Art is Theft

This is the first of two posts about the importance of attribution, acknowledgement and more. This post focuses on art, the next one will focus on work.

‘Art is Theft’ Pablo Picasso

‘Nothing is original. Steal from anywhere that resonates with inspiration or fuels your imagination. Devour old films, new films, music, books, paintings, photographs, poems, dreams, random conversations, architecture, bridges, street signs, trees, clouds, bodies of water, light and shadows. Select only things to steal from that speak directly to your soul. If you do this, your work (and theft) will be authentic. Authenticity is invaluable; originality is non-existent. And don’t bother concealing your thievery – celebrate it if you feel like it. In any case, always remember what Jean-Luc Godard said: “It’s not where you take things from – it’s where you take them to.’ Jim Jarmusch

‘You don’t sell ideas, ideas are for stealing’. Malcolm McLaren

‘Nothing is original. Steal with pride and acknowledge your inspiration.’ Yours truly, stealing from Pablo Picasso, Jim Jarmusch, Malcolm McLaren, and no doubt, a few others besides.

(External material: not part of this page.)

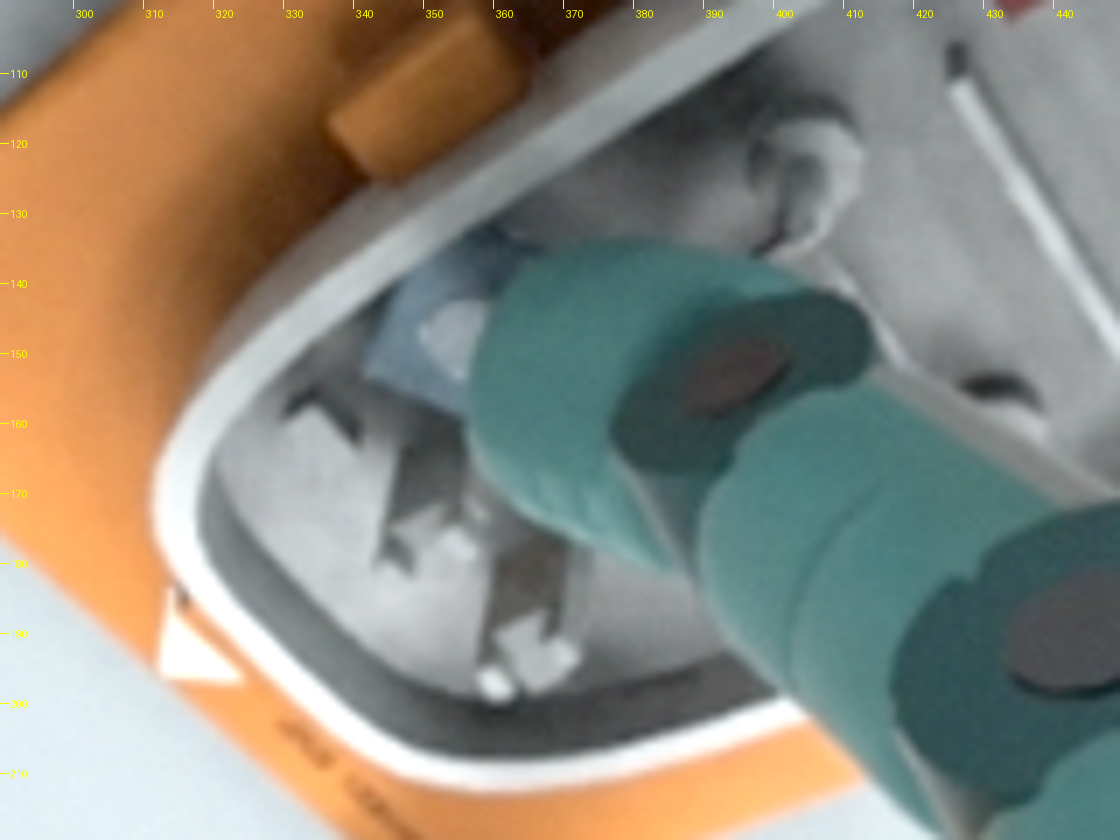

There’s a widely held notion in the arts world that the theft of ideas is inevitable, and to some extent, even acceptable.

Inspired By

Girl On A BeachI know from my own experience how it feels to be inspired by the work of others. I painted this picture after visiting the Museo Picasso in Malaga, and subsequently, several people have commented that it is Picasso-esque. Although this is an original work, it’s not hard to see where I took my inspiration from, and that taking of inspiration from others, is part of what makes art, art.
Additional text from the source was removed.